The majority noted the law changed in 2018 by the legislation known as Senate Bill 1437 "'narrows the felony-murder rule significantly by limiting it to the actual killer and to accomplices who either intend to kill and aid in the murder or play a major role in the underlying felony and act with reckless indifference to human life.'"

They said that change eliminates the courts' prior understanding of the law completely, "because now '[i]t is no longer true that all persons who aided in a burglary or robbery are guilty of murder when one of them kills during that offense...'

"Thus, the question we are presented with here is which individuals remain liable for first degree murder. To allow the now outdated (precedent) ... to dictate our decision here would be circular and inconsistent with the very purpose of Senate Bill 1437’s changes to the felony-murder rule."

Chief Justice Patricia Guerrero authored a special concurrence to Groban's majority opinion.

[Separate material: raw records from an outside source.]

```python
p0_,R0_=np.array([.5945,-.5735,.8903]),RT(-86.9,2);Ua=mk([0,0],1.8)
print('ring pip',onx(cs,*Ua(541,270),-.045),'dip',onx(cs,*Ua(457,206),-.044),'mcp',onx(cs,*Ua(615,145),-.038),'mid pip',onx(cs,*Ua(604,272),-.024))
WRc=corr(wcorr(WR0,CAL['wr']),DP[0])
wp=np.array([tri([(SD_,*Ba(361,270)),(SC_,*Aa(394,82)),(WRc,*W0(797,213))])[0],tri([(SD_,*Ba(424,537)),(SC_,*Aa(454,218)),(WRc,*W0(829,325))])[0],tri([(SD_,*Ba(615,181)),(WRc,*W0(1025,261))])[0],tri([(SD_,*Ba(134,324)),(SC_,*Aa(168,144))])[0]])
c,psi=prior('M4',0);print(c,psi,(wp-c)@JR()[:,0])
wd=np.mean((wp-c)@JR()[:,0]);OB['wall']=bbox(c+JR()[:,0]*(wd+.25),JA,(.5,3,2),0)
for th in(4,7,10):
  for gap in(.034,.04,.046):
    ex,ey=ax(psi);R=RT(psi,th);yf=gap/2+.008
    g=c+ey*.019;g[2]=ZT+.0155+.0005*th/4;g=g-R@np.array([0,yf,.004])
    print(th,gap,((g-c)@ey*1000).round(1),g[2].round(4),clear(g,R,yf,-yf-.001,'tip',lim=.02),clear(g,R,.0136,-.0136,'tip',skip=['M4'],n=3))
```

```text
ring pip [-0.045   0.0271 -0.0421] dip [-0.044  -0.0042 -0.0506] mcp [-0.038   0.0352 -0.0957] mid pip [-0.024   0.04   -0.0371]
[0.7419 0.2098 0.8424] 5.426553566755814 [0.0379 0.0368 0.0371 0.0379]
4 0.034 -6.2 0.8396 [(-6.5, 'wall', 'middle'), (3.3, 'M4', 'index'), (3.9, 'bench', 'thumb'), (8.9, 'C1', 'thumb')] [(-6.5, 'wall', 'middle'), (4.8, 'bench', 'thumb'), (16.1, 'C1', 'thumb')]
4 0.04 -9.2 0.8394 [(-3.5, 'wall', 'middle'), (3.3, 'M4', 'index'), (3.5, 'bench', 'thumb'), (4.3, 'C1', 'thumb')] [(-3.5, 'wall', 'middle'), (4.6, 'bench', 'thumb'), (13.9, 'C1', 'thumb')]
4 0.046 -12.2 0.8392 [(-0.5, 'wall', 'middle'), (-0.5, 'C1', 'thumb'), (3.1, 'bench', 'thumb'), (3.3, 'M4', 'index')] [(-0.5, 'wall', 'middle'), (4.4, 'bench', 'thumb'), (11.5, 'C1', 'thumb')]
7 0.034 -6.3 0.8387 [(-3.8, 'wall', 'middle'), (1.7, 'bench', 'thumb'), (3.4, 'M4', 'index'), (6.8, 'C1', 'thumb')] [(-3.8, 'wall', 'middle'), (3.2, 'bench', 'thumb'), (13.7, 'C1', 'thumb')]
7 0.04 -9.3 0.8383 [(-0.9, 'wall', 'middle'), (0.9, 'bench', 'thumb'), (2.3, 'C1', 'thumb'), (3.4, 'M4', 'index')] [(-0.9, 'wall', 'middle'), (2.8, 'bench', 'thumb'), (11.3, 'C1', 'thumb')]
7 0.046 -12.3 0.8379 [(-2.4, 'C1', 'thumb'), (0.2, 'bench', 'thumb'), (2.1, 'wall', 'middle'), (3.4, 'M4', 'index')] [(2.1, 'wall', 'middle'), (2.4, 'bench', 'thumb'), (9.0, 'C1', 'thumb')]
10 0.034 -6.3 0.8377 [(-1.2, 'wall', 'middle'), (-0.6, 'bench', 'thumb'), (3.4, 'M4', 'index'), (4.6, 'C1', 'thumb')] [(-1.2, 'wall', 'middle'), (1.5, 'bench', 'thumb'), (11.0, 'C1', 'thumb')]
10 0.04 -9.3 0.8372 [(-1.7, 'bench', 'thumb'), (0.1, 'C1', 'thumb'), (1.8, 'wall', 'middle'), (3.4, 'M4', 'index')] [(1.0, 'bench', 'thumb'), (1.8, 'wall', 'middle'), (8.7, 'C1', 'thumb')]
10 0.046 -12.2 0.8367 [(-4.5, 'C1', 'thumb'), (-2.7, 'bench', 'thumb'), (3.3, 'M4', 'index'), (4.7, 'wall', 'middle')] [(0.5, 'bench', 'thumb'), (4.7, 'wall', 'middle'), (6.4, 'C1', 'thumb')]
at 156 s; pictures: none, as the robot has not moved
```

Like the majority, Guerrero said she agreed the new law significantly narrowed the ability of prosecutors to secure first degree murder charges against accused violent criminals. But she said lawmakers did not make it clear which elements of a crime courts should consider when deciding if someone not only "acted with the specific intent to kill," but whether they should be considered to have committed a murder during the commission of a different crime.

In this case, Guerrero said all agree Morris "acted with the specific intent to kill" in the attack on Stockwell and his girlfriend in 1987. But Guerrero said it was less clear if Morris "helped his coparticipant shoot the victim or ... helped his coparticipant perform the robbery during which his coparticipant committed the shooting."

And since legal rules and principles require giving the defendant all benefits of doubt when deciding if they should be convicted of first degree murder and sentenced accordingly, Guerrero said she believed the court must side with Morris in this case and potentially with other defendants on such questions.

While the state high court's current roster of six permanent justices sided with Morris, the lone dissenter, California Second District Appellate Justice Kenneth R. Yegan who was seated on the case by special assignment, said the majority was too lenient in siding with Morris in this case.

Even under the new felony murder standard established by the California legislature, Yegan said he believed prosecutors had proven Morris was rightly convicted of Stockwell's murder.

"The facts of the instant case demonstrate an uncharged conspiracy and sophisticated plan to commit, at the very least, residential burglary and armed robbery," Yegan wrote. "And (Morris) did assist even under the new majority 'interpretation' of the felony-murder rule. He helped to handcuff the victim in his bedroom before the victim was executed. It is much easier for an actual murderer to execute the victim if he is handcuffed.

"It appears that the only reason why (Morris) was not in the bedroom assisting in the actual shooting, is because he was busy forcibly raping the murder victim’s girlfriend in another bedroom."